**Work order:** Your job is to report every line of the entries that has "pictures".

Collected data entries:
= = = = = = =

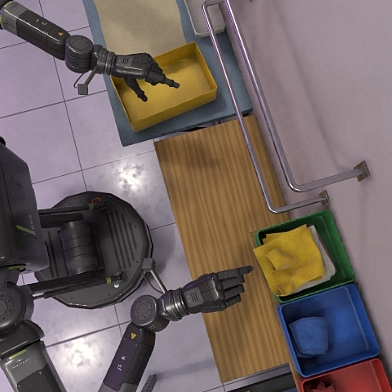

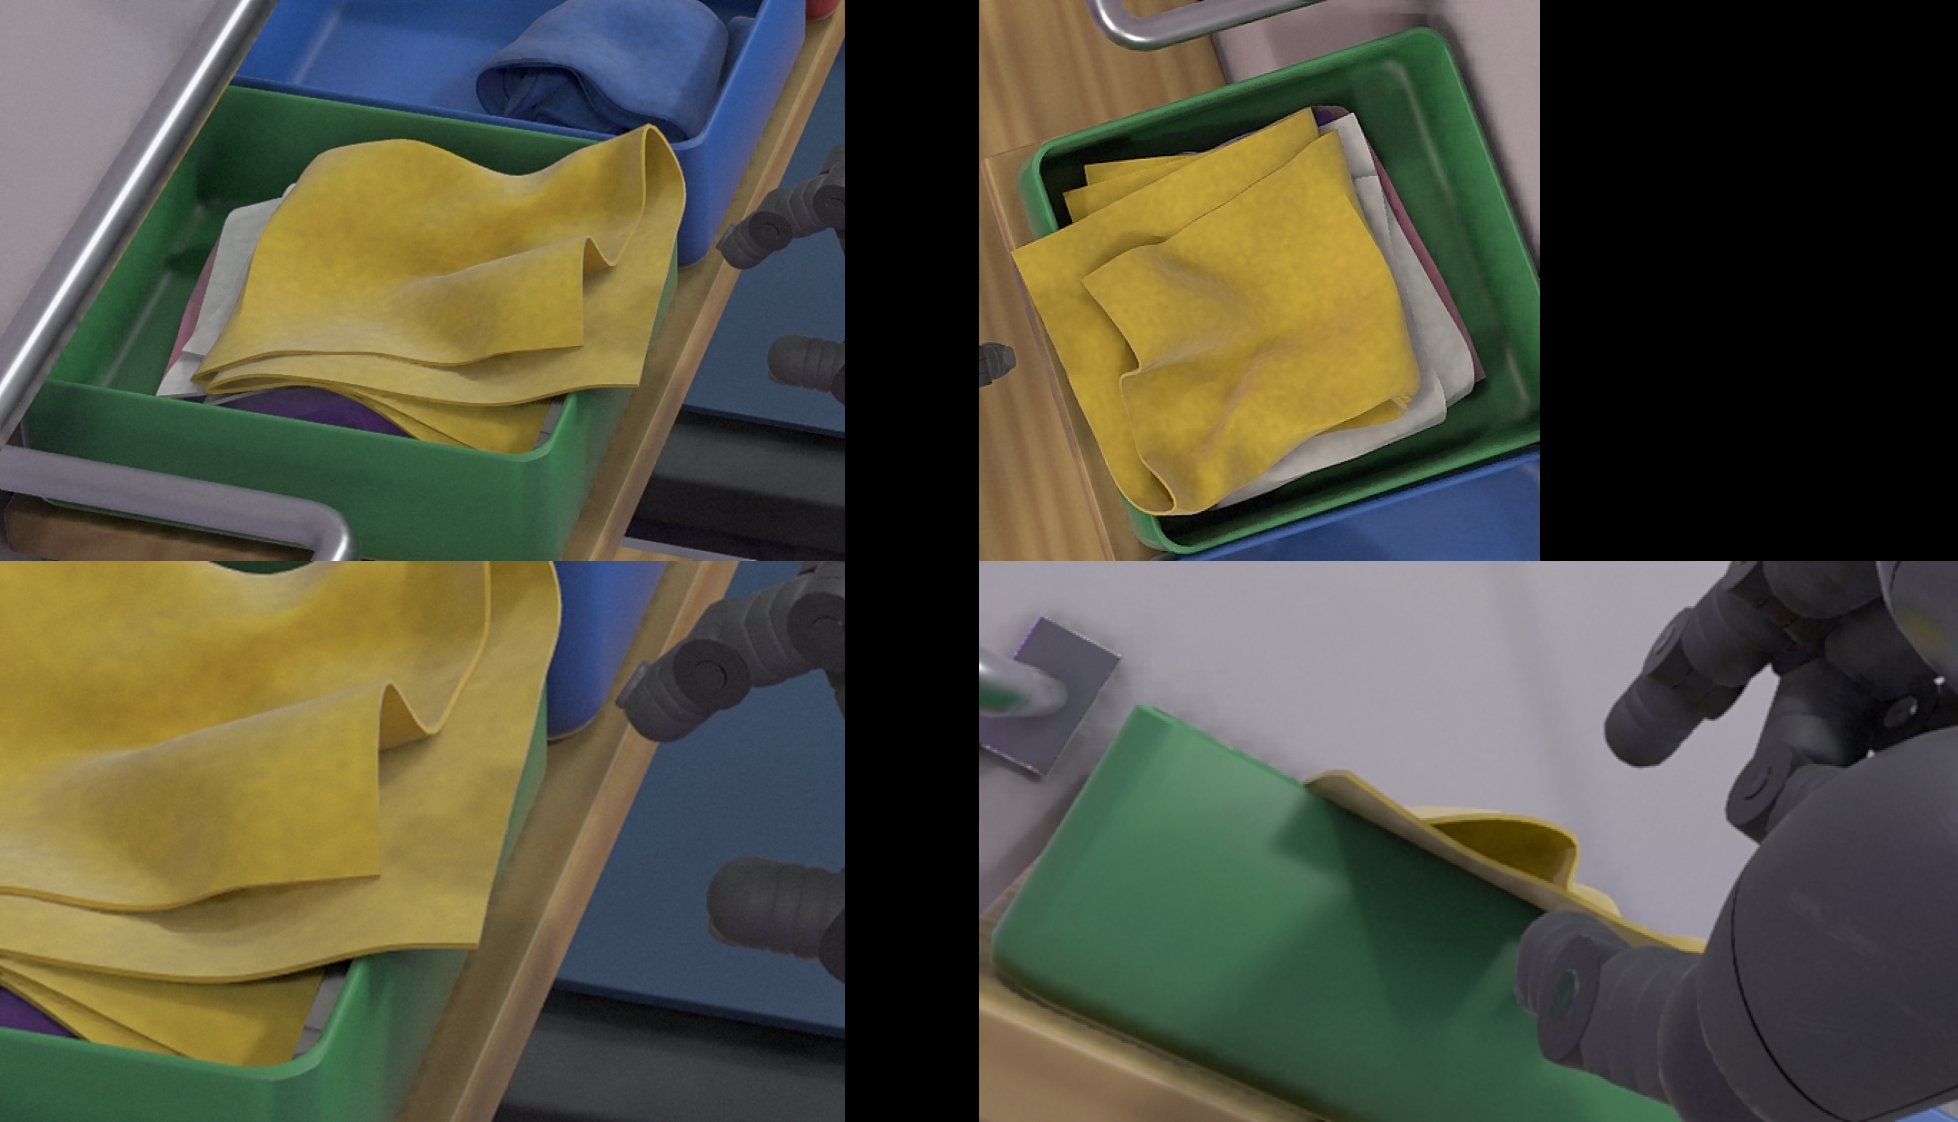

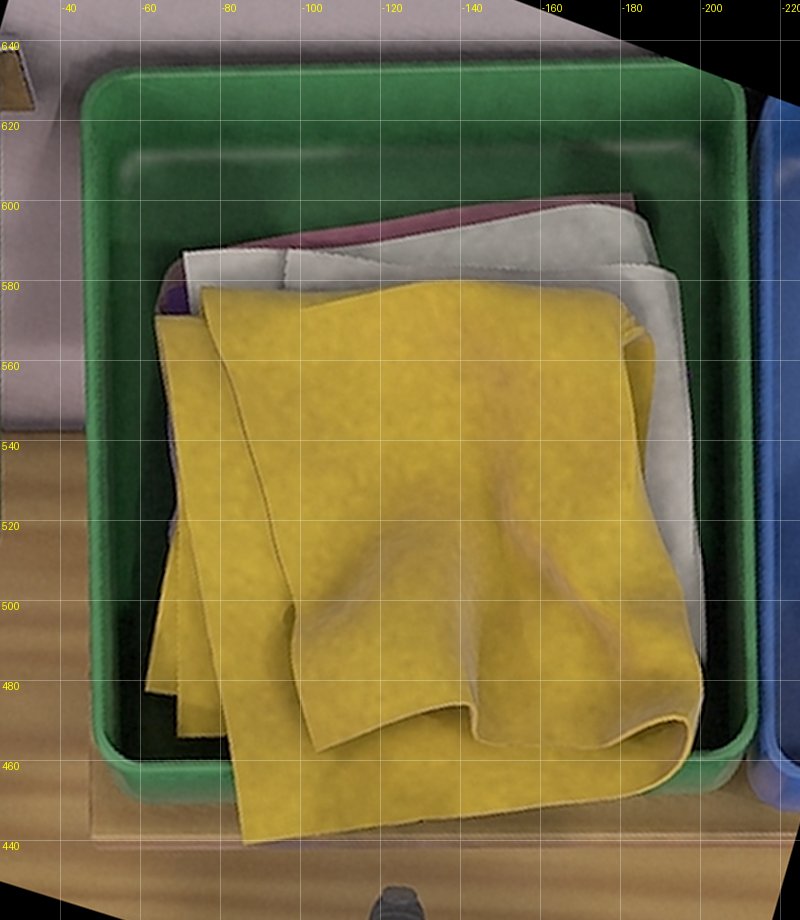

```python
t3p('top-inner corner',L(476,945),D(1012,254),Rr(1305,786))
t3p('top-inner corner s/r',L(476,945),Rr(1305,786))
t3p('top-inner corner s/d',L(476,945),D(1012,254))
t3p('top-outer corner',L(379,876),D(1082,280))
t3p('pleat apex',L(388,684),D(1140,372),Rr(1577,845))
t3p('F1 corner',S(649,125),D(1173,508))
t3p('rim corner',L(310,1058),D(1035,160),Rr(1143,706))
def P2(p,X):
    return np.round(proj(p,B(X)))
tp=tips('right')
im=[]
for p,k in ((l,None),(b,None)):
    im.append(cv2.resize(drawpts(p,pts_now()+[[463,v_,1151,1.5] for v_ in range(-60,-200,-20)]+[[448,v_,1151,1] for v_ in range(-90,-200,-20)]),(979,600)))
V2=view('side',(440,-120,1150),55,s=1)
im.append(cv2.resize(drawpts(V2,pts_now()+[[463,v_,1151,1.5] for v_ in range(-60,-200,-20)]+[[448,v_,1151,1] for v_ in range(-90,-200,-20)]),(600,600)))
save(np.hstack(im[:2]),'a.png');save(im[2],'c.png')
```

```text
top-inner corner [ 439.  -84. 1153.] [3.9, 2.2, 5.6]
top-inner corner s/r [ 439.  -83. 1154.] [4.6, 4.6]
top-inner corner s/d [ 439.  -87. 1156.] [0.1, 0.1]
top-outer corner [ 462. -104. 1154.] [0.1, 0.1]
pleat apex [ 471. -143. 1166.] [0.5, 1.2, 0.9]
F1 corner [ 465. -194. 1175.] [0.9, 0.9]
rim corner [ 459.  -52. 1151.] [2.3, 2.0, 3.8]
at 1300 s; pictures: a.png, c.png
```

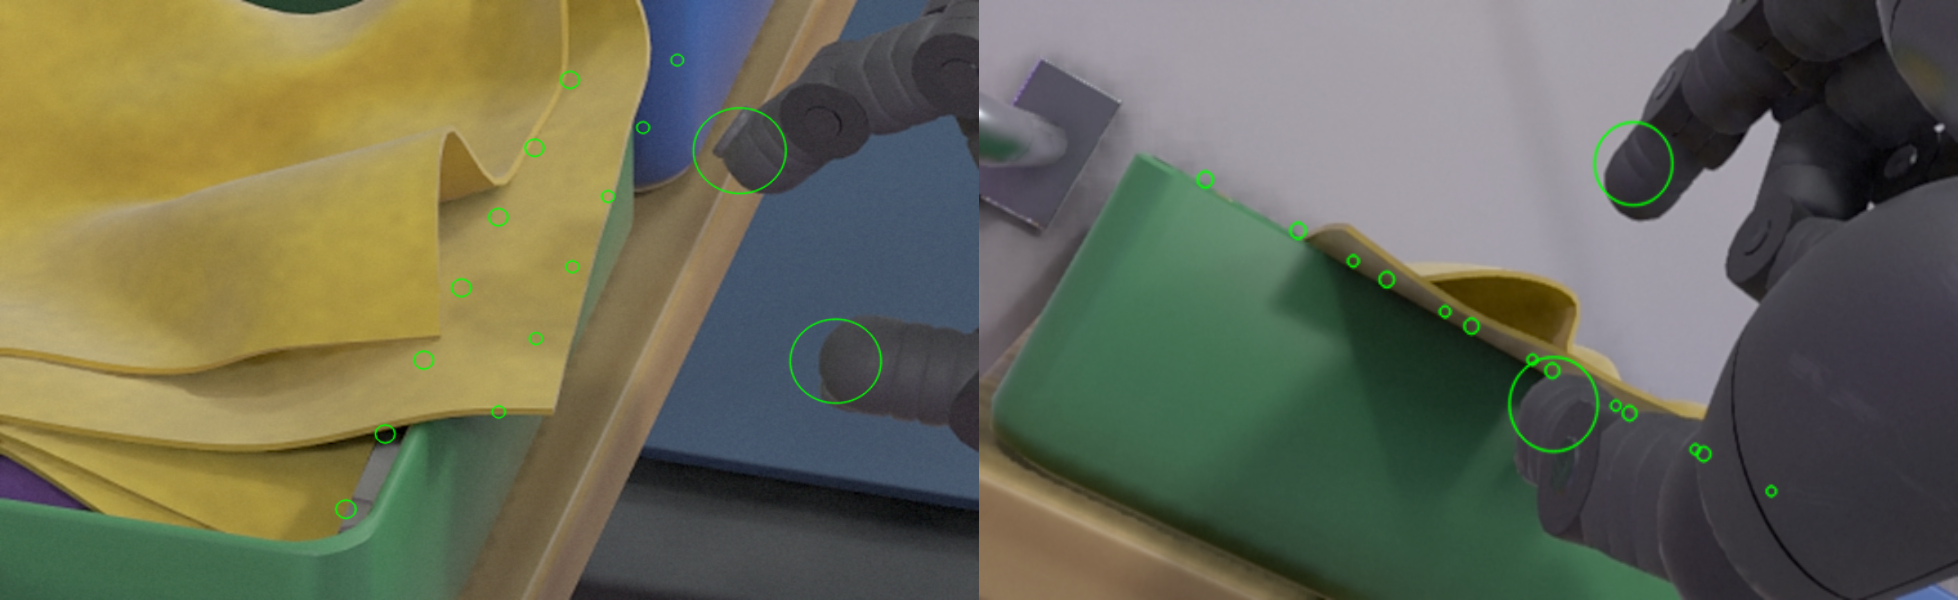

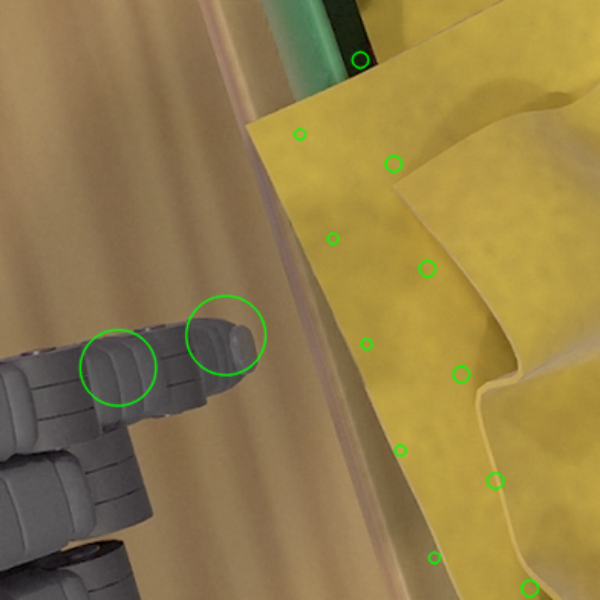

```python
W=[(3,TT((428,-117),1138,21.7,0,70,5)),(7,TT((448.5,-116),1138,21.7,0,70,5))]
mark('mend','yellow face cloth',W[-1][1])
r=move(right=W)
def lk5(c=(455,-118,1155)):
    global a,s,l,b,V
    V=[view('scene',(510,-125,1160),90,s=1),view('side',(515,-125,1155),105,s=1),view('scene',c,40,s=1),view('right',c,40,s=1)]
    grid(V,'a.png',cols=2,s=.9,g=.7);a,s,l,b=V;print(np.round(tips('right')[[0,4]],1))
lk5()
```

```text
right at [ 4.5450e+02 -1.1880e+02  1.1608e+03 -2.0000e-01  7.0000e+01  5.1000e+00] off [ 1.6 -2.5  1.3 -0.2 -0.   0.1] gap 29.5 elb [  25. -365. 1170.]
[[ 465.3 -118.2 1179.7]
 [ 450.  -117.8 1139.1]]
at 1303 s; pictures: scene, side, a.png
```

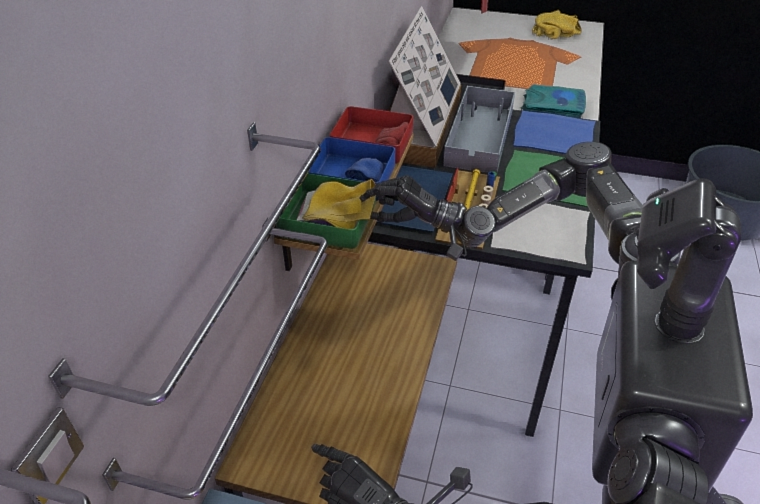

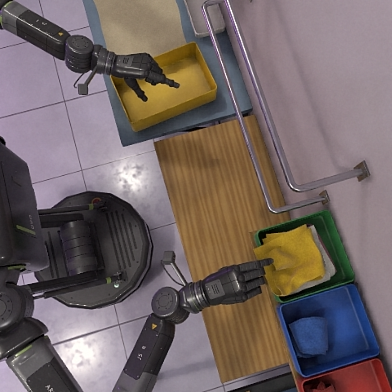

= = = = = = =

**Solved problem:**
at 1300 s; pictures: a.png, c.png
at 1303 s; pictures: scene, side, a.png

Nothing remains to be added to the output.